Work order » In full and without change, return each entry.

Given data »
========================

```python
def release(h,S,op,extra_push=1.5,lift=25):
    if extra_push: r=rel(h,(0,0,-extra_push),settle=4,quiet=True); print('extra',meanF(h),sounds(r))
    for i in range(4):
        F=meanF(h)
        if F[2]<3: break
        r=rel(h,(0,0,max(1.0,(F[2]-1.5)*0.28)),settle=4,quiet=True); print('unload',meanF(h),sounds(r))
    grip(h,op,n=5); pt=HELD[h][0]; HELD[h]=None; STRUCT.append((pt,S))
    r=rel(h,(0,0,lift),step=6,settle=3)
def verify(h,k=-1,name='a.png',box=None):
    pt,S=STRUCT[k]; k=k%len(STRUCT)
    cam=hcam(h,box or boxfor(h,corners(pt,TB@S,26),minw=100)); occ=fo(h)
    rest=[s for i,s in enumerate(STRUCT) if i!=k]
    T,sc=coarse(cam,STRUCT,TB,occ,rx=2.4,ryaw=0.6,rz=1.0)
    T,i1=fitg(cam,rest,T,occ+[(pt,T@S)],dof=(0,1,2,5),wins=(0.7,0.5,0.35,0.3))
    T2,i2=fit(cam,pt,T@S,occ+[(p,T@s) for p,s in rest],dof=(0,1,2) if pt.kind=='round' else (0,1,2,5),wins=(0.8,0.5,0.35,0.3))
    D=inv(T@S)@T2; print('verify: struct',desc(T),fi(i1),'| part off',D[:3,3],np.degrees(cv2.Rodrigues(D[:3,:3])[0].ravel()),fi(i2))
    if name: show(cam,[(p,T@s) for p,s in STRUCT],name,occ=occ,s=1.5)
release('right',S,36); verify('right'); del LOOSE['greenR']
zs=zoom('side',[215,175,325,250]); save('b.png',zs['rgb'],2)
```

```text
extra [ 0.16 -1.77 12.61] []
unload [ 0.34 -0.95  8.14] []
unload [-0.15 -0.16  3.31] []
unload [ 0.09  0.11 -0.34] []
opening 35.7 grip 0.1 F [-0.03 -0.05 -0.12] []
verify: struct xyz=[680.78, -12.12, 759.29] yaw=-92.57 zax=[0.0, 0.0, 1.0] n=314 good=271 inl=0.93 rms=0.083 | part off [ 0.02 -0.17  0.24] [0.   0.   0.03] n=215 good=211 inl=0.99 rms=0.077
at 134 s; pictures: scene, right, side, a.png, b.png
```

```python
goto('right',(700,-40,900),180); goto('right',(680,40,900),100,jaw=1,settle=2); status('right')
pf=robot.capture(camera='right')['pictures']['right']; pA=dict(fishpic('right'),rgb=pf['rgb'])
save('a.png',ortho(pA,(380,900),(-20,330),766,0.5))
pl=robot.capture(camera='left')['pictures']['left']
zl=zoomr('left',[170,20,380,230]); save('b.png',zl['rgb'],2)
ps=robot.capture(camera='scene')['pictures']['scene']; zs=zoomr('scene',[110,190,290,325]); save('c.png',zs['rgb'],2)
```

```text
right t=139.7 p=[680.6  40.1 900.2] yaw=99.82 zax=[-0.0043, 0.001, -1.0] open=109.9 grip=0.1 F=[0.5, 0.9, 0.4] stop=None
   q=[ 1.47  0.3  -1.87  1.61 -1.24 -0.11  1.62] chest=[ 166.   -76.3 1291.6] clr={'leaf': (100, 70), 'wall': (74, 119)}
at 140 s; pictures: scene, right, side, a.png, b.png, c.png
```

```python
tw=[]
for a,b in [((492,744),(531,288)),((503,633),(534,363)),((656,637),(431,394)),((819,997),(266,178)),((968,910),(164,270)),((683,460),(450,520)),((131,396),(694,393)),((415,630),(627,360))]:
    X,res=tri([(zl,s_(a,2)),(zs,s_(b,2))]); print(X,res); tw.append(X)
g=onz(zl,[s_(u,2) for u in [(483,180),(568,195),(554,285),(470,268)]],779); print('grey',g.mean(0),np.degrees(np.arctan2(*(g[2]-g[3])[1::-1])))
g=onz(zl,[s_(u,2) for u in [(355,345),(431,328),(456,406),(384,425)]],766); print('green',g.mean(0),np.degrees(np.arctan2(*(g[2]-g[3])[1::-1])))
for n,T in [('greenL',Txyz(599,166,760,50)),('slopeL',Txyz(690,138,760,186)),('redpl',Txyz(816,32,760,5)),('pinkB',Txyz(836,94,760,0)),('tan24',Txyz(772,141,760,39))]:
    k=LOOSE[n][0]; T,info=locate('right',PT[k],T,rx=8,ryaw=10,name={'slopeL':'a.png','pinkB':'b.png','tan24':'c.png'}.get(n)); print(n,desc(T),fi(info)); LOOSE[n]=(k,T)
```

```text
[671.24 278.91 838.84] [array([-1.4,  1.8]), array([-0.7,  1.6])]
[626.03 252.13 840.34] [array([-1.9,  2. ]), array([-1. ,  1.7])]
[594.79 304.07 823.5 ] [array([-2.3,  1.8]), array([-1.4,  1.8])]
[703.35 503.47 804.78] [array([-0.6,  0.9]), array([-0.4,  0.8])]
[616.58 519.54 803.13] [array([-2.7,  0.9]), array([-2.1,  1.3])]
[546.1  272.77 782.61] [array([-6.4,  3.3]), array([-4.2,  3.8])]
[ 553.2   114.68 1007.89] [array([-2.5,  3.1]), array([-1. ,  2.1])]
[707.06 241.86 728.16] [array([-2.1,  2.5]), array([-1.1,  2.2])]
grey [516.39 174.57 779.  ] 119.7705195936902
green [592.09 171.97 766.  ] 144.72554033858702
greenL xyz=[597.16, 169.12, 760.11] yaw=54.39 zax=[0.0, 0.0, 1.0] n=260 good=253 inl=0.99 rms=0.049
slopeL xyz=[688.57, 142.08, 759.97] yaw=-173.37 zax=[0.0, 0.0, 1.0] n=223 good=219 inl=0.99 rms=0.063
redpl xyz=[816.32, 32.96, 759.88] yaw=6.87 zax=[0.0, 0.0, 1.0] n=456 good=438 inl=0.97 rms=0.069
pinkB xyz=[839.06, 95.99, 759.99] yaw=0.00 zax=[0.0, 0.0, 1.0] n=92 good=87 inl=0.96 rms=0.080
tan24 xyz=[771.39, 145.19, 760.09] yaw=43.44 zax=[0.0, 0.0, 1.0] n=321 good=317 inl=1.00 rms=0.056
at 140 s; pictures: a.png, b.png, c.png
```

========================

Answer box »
```python
def release(h,S,op,extra_push=1.5,lift=25):
    if extra_push: r=rel(h,(0,0,-extra_push),settle=4,quiet=True); print('extra',meanF(h),sounds(r))
    for i in range(4):
        F=meanF(h)
        if F[2]<3: break
        r=rel(h,(0,0,max(1.0,(F[2]-1.5)*0.28)),settle=4,quiet=True); print('unload',meanF(h),sounds(r))
    grip(h,op,n=5); pt=HELD[h][0]; HELD[h]=None; STRUCT.append((pt,S))
    r=rel(h,(0,0,lift),step=6,settle=3)
def verify(h,k=-1,name='a.png',box=None):
    pt,S=STRUCT[k]; k=k%len(STRUCT)
    cam=hcam(h,box or boxfor(h,corners(pt,TB@S,26),minw=100)); occ=fo(h)
    rest=[s for i,s in enumerate(STRUCT) if i!=k]
    T,sc=coarse(cam,STRUCT,TB,occ,rx=2.4,ryaw=0.6,rz=1.0)
    T,i1=fitg(cam,rest,T,occ+[(pt,T@S)],dof=(0,1,2,5),wins=(0.7,0.5,0.35,0.3))
    T2,i2=fit(cam,pt,T@S,occ+[(p,T@s) for p,s in rest],dof=(0,1,2) if pt.kind=='round' else (0,1,2,5),wins=(0.8,0.5,0.35,0.3))
    D=inv(T@S)@T2; print('verify: struct',desc(T),fi(i1),'| part off',D[:3,3],np.degrees(cv2.Rodrigues(D[:3,:3])[0].ravel()),fi(i2))
    if name: show(cam,[(p,T@s) for p,s in STRUCT],name,occ=occ,s=1.5)
release('right',S,36); verify('right'); del LOOSE['greenR']
zs=zoom('side',[215,175,325,250]); save('b.png',zs['rgb'],2)
```

```text
extra [ 0.16 -1.77 12.61] []
unload [ 0.34 -0.95  8.14] []
unload [-0.15 -0.16  3.31] []
unload [ 0.09  0.11 -0.34] []
opening 35.7 grip 0.1 F [-0.03 -0.05 -0.12] []
verify: struct xyz=[680.78, -12.12, 759.29] yaw=-92.57 zax=[0.0, 0.0, 1.0] n=314 good=271 inl=0.93 rms=0.083 | part off [ 0.02 -0.17  0.24] [0.   0.   0.03] n=215 good=211 inl=0.99 rms=0.077
at 134 s; pictures: scene, right, side, a.png, b.png
```

```python
goto('right',(700,-40,900),180); goto('right',(680,40,900),100,jaw=1,settle=2); status('right')
pf=robot.capture(camera='right')['pictures']['right']; pA=dict(fishpic('right'),rgb=pf['rgb'])
save('a.png',ortho(pA,(380,900),(-20,330),766,0.5))
pl=robot.capture(camera='left')['pictures']['left']
zl=zoomr('left',[170,20,380,230]); save('b.png',zl['rgb'],2)
ps=robot.capture(camera='scene')['pictures']['scene']; zs=zoomr('scene',[110,190,290,325]); save('c.png',zs['rgb'],2)
```

```text
right t=139.7 p=[680.6  40.1 900.2] yaw=99.82 zax=[-0.0043, 0.001, -1.0] open=109.9 grip=0.1 F=[0.5, 0.9, 0.4] stop=None
   q=[ 1.47  0.3  -1.87  1.61 -1.24 -0.11  1.62] chest=[ 166.   -76.3 1291.6] clr={'leaf': (100, 70), 'wall': (74, 119)}
at 140 s; pictures: scene, right, side, a.png, b.png, c.png
```

```python
tw=[]
for a,b in [((492,744),(531,288)),((503,633),(534,363)),((656,637),(431,394)),((819,997),(266,178)),((968,910),(164,270)),((683,460),(450,520)),((131,396),(694,393)),((415,630),(627,360))]:
    X,res=tri([(zl,s_(a,2)),(zs,s_(b,2))]); print(X,res); tw.append(X)
g=onz(zl,[s_(u,2) for u in [(483,180),(568,195),(554,285),(470,268)]],779); print('grey',g.mean(0),np.degrees(np.arctan2(*(g[2]-g[3])[1::-1])))
g=onz(zl,[s_(u,2) for u in [(355,345),(431,328),(456,406),(384,425)]],766); print('green',g.mean(0),np.degrees(np.arctan2(*(g[2]-g[3])[1::-1])))
for n,T in [('greenL',Txyz(599,166,760,50)),('slopeL',Txyz(690,138,760,186)),('redpl',Txyz(816,32,760,5)),('pinkB',Txyz(836,94,760,0)),('tan24',Txyz(772,141,760,39))]:
    k=LOOSE[n][0]; T,info=locate('right',PT[k],T,rx=8,ryaw=10,name={'slopeL':'a.png','pinkB':'b.png','tan24':'c.png'}.get(n)); print(n,desc(T),fi(info)); LOOSE[n]=(k,T)
```

```text
[671.24 278.91 838.84] [array([-1.4,  1.8]), array([-0.7,  1.6])]
[626.03 252.13 840.34] [array([-1.9,  2. ]), array([-1. ,  1.7])]
[594.79 304.07 823.5 ] [array([-2.3,  1.8]), array([-1.4,  1.8])]
[703.35 503.47 804.78] [array([-0.6,  0.9]), array([-0.4,  0.8])]
[616.58 519.54 803.13] [array([-2.7,  0.9]), array([-2.1,  1.3])]
[546.1  272.77 782.61] [array([-6.4,  3.3]), array([-4.2,  3.8])]
[ 553.2   114.68 1007.89] [array([-2.5,  3.1]), array([-1. ,  2.1])]
[707.06 241.86 728.16] [array([-2.1,  2.5]), array([-1.1,  2.2])]
grey [516.39 174.57 779.  ] 119.7705195936902
green [592.09 171.97 766.  ] 144.72554033858702
greenL xyz=[597.16, 169.12, 760.11] yaw=54.39 zax=[0.0, 0.0, 1.0] n=260 good=253 inl=0.99 rms=0.049
slopeL xyz=[688.57, 142.08, 759.97] yaw=-173.37 zax=[0.0, 0.0, 1.0] n=223 good=219 inl=0.99 rms=0.063
redpl xyz=[816.32, 32.96, 759.88] yaw=6.87 zax=[0.0, 0.0, 1.0] n=456 good=438 inl=0.97 rms=0.069
pinkB xyz=[839.06, 95.99, 759.99] yaw=0.00 zax=[0.0, 0.0, 1.0] n=92 good=87 inl=0.96 rms=0.080
tan24 xyz=[771.39, 145.19, 760.09] yaw=43.44 zax=[0.0, 0.0, 1.0] n=321 good=317 inl=1.00 rms=0.056
at 140 s; pictures: a.png, b.png, c.png
```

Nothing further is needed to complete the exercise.